辰静双手里正拿着什么,没敢擡头:“你——”
宋如玥一言不发,只两眼通红,一刀就捅了过去。
她是何等战场上厮杀出来的人物,一身武艺,在天铁营内也排得上号。这一刀是含恨而发,势若霹雳。辰静双毫无防备,哪能躲开?
他只来得及仓皇一挡。
他手里拿着的那东西,也不知是什么做的,硬得离谱。宋如玥这样拼尽全力的一刀,竟也被挡歪,原本冲着他胸口去的一刀,终究没入他肩膀。
他反手攥住宋如玥持刀的手。那手冰凉而颤抖,他低声道:“青璋……”
辰皇帝这一声,低沉沙哑,闻者落泪。宋如玥的心肠却已经在风雪中冻了一路,比铁石还冷硬几分,哪有功夫理他这儿女情长?
一刀未中,她只心里一凉。
果然,辰皇帝身边侍卫,也不全然是吃干饭的。虽然忌惮她身份、忌惮辰静双对她素日的偏爱,但事已至此,怎能不动手
数不清的羽箭,从四面八方骤然而来。
“——住手!”
辰静双骤然将宋如玥揽入怀中,但两人间隔着一方桌案,没来得及。他眼睁睁看着一箭没入宋如玥腰腹,一箭刺穿宋如玥大腿。而这一声,似乎莫名地触动了宋如玥——她原本要从他肩上拔刀反抗,终于稍稍推开了他,神色复杂地看他了一眼,也没有继续拔刀,松了手,手无寸铁地站在那里。
她好像个不知道疼、不知道闪躲的桩子一样,听着辰静双在自己耳边怒吼:“住手!!!”
她两肩还被辰静双揽着,肩甲上被那人的体温凝起一层雾,脸色却还是死人般青白。
中了箭,她也只是忍痛,只是看着辰静双,眼睫眨动,似乎只是被冷汗浸得不舒服了。又像是晨起未醒,还茫然无辜地半睁着眼。
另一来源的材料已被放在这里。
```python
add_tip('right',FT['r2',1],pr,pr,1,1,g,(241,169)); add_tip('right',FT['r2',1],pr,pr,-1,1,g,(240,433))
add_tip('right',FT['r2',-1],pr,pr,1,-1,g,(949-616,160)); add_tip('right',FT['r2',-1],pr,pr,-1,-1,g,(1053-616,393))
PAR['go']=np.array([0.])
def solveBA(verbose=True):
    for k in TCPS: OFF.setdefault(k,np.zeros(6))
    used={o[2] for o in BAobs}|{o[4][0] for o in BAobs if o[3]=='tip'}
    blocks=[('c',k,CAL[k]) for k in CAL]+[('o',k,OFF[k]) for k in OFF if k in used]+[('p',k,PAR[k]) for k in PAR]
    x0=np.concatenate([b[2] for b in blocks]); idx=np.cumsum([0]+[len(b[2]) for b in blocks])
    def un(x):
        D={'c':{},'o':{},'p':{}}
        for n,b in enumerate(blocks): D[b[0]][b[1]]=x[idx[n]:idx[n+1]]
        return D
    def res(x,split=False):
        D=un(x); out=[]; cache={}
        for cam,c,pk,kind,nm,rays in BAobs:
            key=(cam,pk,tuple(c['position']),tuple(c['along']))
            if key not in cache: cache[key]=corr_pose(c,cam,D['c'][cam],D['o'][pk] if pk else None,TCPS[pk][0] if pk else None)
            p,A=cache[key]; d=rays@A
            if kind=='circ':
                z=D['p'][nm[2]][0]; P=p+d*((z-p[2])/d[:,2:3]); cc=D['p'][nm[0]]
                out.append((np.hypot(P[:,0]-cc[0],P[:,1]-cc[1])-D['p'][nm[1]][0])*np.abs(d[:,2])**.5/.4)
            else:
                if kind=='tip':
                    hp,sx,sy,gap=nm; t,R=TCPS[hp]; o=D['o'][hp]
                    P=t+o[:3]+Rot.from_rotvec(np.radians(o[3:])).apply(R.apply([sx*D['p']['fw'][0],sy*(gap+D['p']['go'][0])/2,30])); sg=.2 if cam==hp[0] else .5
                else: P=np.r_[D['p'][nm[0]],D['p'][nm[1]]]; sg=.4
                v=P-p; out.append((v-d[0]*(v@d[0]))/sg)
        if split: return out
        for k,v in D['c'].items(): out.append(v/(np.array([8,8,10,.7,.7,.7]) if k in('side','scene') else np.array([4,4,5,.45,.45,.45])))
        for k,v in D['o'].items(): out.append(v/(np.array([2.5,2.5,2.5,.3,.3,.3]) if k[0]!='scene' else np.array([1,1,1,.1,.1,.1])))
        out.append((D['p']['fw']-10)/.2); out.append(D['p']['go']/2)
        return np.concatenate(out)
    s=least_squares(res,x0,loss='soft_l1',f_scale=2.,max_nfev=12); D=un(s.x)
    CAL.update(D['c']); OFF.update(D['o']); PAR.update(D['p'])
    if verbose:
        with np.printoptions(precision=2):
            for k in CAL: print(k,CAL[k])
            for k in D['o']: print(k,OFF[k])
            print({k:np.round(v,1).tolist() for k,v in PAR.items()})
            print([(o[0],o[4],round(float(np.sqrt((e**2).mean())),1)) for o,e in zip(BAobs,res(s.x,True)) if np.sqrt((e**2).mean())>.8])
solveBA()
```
这姿势,两人都别扭。辰静双松开手,又咬牙从肩上拔起碍事的剖风,忍痛为她斩去箭杆:“传御医!青璋,青璋!”
宋如玥又不知觉得什么好笑,竟对他笑了一笑。
辰静双这才反应过来,方才情况紧急,他形象全无,整个人还跨在那桌案上。他身上龙袍没想到哪个皇帝这么不庄重,从最里层到最外层,“刺啦”裂了好长一道口子,桌上折子也被他踹飞了一地,雪片似的。
他脸一红,跳过来,羞怒道:“你笑什——”
忽然门框哐当一响,又有人大步闯入御书房,一把扯过了宋如玥,护在自己怀里!那人功夫了得,辰静双惊怒间出手,转瞬出了七八招,可对方一柄长刀舞得滴水不露,没伤到分毫。
辰静双蓦然顿住。
“天铁营夏林,见过辰皇帝陛下。”来人与他同时收手,虽然也是形容狼狈,却依然不卑不亢地对辰静双揖礼,“只是陛下,还请容我带殿下离开。”
辰静双说不出话,直到剩下的天铁营将士,也陆续入内。都是风尘仆仆,转瞬就将御书房占了个半满。原本点着熏香的雅致房间,顿时被冷铁的腥气席卷了。
“……你伤重如此,不留下好好调养,要跟天铁营走么?”辰静双问。
宋如玥却不看他,只皱着眉看夏林:“你们……”
夏林无暇向她禀报自己率天铁营一路跟着她的事,一双眼盯紧了辰静双,只道:“殿下放心,这一路天铁营未有伤亡。”
辰静双声音骤然枯涩:“看来,你们虽在前线,却也已经知道了宫中事。”
夏林道:“此事事关天铁营,我等不敢不知。”
宋如玥满口鲜血,听到这里,忽然开始一口一口呛咳。夏林看她血中都带着沫,顿时也无心和辰静双多说,打了个手势,天铁营众人摆出冲杀的阵势,在辰皇宫内。